La idea de que los hombres han de ser hombres y las mujeres mujeres… comienza a parpadear.

La gran sacudida social entorno a las identidades nos obliga a pensar que ciertos modelos, que creíamos tan firmes como la naturaleza, se empiezan a despojar de su equívoca verdad y se convierten en algo revocable.

 La anatomía ya no es el destino.

Un ser humano, puede mostrarse de acuerdo con la identidad de su cuerpo, pero también puede sentirse preso en un organismo que no reconoce.

Todos los “desvíos” que hasta ahora eran concebidos como una perversión, empiezan a ser considerados como una salutífera elección que ha perdido por el camino todos sus rasgos perversos.

La única enfermedad realmente incurable, y mejor que sea así, es el deseo, que ahora se sirve de su astucia más reciente para reordenar los géneros.

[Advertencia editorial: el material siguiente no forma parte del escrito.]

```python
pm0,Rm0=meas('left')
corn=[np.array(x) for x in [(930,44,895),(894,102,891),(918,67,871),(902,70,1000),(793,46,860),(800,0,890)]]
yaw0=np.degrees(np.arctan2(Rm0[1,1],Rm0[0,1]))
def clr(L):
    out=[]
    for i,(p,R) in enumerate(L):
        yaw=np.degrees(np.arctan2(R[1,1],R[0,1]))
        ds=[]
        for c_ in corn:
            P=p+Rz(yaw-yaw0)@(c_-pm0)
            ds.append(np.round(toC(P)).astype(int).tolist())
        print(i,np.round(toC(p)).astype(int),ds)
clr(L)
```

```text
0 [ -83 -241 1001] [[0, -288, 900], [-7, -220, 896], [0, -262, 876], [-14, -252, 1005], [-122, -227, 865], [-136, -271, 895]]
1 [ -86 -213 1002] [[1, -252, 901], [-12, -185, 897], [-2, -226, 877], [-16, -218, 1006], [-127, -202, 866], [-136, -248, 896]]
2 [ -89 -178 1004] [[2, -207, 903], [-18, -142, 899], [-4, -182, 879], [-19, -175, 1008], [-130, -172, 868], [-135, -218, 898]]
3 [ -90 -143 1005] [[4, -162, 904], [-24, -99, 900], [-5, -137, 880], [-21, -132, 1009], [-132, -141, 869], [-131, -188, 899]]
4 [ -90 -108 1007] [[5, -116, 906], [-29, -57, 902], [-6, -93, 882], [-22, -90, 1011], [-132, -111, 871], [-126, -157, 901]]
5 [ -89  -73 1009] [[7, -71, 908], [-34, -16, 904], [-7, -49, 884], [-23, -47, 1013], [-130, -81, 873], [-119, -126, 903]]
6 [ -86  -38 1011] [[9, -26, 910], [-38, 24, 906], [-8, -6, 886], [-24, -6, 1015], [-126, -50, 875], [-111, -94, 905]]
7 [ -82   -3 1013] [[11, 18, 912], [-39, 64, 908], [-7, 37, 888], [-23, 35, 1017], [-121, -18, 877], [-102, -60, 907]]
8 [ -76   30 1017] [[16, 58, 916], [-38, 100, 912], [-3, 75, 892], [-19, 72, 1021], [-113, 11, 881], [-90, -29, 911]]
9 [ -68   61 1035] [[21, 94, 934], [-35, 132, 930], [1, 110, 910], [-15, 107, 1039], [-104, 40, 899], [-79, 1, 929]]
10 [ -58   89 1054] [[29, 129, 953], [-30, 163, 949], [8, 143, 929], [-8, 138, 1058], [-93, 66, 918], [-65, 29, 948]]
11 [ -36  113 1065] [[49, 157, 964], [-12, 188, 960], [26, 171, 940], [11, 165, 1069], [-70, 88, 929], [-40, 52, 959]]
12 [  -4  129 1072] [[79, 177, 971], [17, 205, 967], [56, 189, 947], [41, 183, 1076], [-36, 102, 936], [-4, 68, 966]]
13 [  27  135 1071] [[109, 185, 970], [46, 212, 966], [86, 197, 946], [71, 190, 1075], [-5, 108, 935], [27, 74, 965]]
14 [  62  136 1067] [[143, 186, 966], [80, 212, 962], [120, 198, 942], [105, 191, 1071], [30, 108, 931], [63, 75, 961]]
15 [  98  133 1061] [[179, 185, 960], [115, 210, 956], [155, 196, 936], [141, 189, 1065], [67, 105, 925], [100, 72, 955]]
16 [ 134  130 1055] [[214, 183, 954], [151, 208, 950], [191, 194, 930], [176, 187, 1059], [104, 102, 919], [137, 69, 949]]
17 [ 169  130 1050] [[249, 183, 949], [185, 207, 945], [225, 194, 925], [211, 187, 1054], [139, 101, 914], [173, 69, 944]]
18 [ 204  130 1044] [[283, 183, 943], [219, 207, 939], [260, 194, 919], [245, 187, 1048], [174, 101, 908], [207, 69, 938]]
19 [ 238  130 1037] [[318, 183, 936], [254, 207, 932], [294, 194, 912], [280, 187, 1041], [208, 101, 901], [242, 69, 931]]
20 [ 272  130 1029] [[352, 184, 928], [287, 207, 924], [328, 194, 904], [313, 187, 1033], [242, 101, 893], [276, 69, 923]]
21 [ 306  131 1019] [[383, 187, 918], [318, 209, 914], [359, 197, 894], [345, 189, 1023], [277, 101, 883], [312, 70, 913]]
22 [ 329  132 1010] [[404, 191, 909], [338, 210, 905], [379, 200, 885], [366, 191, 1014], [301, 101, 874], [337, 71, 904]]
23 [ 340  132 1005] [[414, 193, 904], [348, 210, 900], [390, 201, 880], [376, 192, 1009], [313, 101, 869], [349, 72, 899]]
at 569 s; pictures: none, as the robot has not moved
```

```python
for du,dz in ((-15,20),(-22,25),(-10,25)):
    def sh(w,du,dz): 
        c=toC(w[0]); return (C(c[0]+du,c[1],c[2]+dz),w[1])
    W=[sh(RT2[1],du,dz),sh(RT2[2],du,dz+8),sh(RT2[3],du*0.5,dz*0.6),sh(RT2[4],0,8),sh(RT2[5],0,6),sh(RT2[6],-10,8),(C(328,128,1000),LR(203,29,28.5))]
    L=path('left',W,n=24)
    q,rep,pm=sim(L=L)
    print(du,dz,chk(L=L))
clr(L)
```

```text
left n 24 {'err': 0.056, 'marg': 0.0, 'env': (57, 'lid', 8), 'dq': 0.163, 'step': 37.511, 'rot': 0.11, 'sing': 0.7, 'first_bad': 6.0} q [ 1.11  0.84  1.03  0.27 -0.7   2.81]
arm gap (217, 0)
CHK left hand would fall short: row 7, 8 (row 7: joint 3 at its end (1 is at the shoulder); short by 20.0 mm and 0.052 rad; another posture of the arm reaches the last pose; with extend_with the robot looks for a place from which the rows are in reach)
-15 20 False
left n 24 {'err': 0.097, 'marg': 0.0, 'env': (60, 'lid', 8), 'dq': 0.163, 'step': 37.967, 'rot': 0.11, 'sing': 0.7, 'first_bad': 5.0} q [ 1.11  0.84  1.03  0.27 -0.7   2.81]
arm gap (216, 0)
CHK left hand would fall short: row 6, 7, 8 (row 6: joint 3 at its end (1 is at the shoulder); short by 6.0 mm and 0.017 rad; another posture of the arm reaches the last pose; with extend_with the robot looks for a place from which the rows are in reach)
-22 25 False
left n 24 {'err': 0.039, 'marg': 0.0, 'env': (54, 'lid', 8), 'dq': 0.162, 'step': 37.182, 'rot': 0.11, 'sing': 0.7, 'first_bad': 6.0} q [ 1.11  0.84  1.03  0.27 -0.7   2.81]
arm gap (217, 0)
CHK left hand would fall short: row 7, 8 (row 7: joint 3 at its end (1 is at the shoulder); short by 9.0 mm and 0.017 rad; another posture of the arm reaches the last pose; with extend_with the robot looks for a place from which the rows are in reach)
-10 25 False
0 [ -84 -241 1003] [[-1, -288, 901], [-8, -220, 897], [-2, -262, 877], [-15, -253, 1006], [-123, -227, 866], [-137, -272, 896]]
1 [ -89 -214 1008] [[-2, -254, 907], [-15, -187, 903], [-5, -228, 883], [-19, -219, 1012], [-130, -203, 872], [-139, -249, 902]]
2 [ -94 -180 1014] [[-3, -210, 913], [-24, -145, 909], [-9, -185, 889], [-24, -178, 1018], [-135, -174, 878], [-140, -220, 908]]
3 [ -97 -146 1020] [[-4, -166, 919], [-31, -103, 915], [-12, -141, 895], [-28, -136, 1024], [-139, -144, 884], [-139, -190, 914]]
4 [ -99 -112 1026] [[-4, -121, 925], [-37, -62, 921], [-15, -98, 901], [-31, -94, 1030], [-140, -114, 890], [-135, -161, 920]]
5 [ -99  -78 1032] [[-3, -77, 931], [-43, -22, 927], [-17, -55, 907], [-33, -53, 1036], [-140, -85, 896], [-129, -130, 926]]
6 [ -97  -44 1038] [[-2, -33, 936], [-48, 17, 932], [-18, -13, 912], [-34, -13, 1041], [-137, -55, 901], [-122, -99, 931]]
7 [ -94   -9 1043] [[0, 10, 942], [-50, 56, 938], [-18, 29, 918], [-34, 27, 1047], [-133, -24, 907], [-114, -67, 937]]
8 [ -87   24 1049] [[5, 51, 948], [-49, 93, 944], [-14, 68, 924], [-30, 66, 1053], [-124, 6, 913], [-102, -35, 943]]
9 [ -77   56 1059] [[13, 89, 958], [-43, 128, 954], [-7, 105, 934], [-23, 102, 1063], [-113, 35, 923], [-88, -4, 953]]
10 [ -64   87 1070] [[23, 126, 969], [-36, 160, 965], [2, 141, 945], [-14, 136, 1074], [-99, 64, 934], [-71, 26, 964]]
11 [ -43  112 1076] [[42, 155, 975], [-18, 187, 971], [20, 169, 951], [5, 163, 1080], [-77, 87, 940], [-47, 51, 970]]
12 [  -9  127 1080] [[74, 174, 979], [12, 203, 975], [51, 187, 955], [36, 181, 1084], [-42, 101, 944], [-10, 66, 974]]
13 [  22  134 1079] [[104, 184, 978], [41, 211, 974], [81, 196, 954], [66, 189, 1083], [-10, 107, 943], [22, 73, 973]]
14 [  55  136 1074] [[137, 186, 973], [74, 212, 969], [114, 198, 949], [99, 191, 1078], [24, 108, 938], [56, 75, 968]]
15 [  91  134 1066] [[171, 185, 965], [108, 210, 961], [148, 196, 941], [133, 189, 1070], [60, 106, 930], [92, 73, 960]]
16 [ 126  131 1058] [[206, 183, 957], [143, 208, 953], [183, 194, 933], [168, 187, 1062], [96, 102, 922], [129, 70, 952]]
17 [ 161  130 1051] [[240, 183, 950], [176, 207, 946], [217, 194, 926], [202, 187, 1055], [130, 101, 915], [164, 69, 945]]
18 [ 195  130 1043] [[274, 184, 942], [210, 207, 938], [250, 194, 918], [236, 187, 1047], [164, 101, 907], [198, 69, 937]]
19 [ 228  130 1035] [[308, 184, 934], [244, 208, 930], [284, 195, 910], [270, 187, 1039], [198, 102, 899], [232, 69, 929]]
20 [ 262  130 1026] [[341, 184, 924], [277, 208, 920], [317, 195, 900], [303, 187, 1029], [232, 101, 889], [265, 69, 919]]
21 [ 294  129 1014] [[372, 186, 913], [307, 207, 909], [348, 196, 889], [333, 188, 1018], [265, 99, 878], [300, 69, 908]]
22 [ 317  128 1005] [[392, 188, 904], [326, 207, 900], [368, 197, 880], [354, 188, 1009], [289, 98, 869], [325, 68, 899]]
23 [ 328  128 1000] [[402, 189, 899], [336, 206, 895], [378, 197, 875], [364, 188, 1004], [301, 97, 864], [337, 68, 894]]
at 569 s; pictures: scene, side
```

Nos habíamos contentado con dar brazadas en nuestro desarrollo psicológico hasta construir una identidad, para después apoltronarnos en ella y vaguear.

Pero es probable que hayamos vivido en un engaño moral que el deseo con su nuevo ímpetu viene a destapar.

 El género no concluye nunca, y lo que hoy dábamos por finalizado solo constituye un momento a sopesar, transgredir, deconstruir y prolongar.

 Ya se habla de un anhelo de no pertenecer a ningún sexo, o de la aspiración de pertenecer a todos a la vez.

 Hay mucho tiempo por delante para que las diferencias se vuelvan más y más indiferentes.

Para que esta “oferta” que la genética nos propone desde el nacimiento no sea tan dual.

Para dar pie a finalizar con la intolerancia a los contrastes, al mestizaje y a la variedad.  

Nadie es quien para entender su cuerpo como un veredicto irreversible.